The poster presentation, titled "HDP-103, a PSMA targeting amanitin-based ADC, is efficacious even in difficult to treat patient derived xenograft models with heterogenous PSMA expression," will take place on April 21 from 2:00 pm to 5:00 pm PDT. The abstract is available online at the AACR website.
HDP-103 targets prostate-specific membrane antigen (PSMA), which is highly expressed in mCRPC. According to the company, the ADC demonstrated robust and durable antitumor activity in patient-derived xenograft (PDX) models that represent the heterogeneity of mCRPC, including tumors with heterogeneous PSMA expression and those harboring a deletion of chromosome 17p (del(17p)), a genetic alteration associated with poor prognosis. Notably, HDP-103 was superior to an anti-PSMA Exatecan ADC in these models.
Heidelberg Pharma's proprietary ATAC technology utilizes amanitin, a toxin derived from the death cap mushroom, which inhibits RNA polymerase II, a novel mechanism of action for ADCs. This approach offers advantages over other treatment modalities, particularly in patients with del(17p) who have limited options. The company reported that adverse events in non-human primates were restricted to known off-target effects of amanitin-based ADCs, primarily affecting the liver and kidney, which were transient and manageable. Pharmacokinetic data showed stable ADC levels in circulation, no drug accumulation, no sex differences, and dose-linear exposure.

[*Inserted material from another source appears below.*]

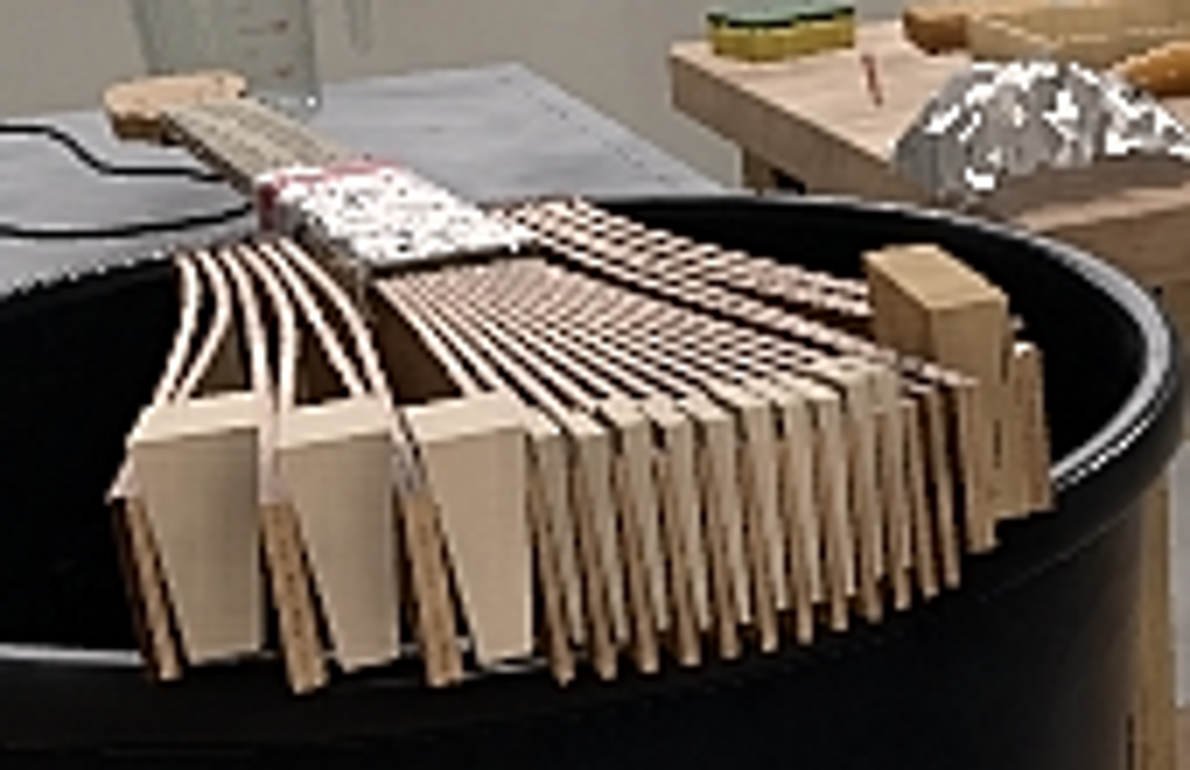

"The potent anti-tumor efficacy of HDP-103 combined with a favorable half-life and manageable safety profile leads to a comfortable therapeutic index well within the range of approved ADCs for solid tumors," the company stated. "These data warrant further clinical development of HDP-103 as a novel treatment option for mCRPC."

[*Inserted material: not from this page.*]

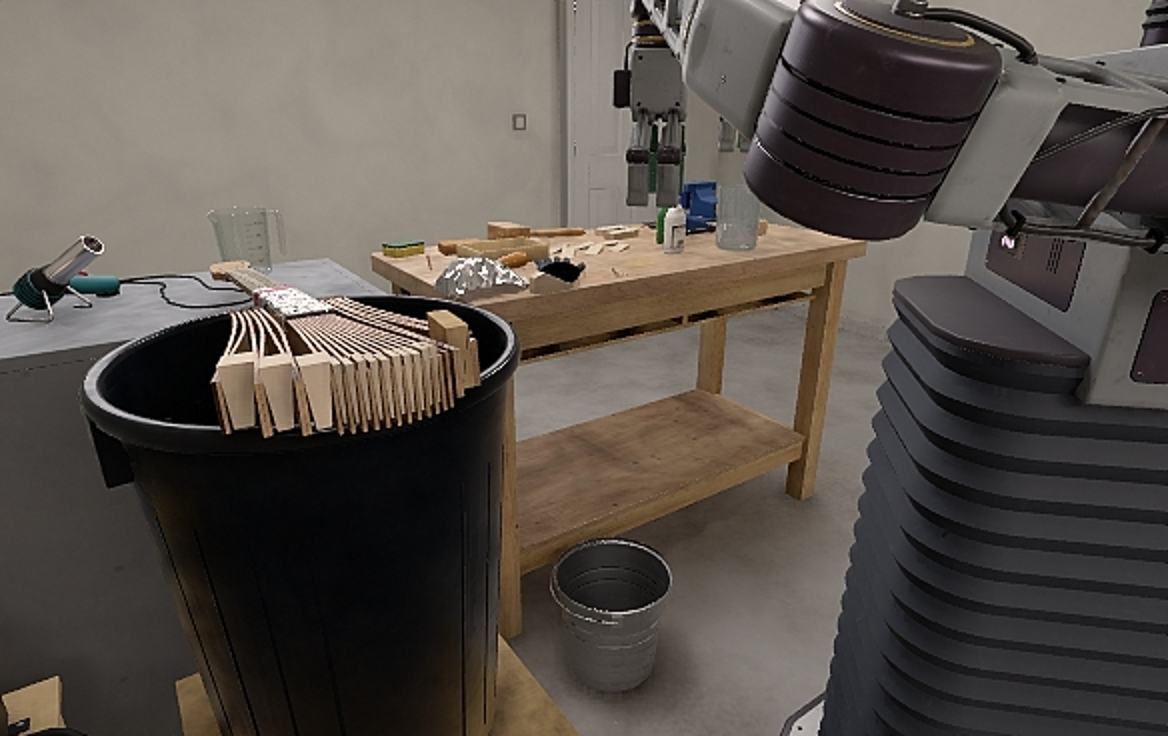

Heidelberg Pharma is the first company to develop cancer therapies using amanitin. Its lead candidate, HDP-101 (pamlectabart tismanitin), targets BCMA for multiple myeloma and has received Orphan Drug and Fast Track designations from the U.S. FDA. HDP-102 is in clinical development for Non-Hodgkin Lymphoma, while HDP-103 and HDP-104 (for gastrointestinal tumors) have completed preclinical development and are available for partnering. The company is based in Ladenburg, Germany, and listed on the Frankfurt Stock Exchange under the symbol HPHA. More information is available at www.heidelberg-pharma.com.
The AACR presentation underscores the potential of amanitin-based ADCs to address resistance mechanisms in hard-to-treat cancers, and the data support HDP-103's advancement toward clinical trials.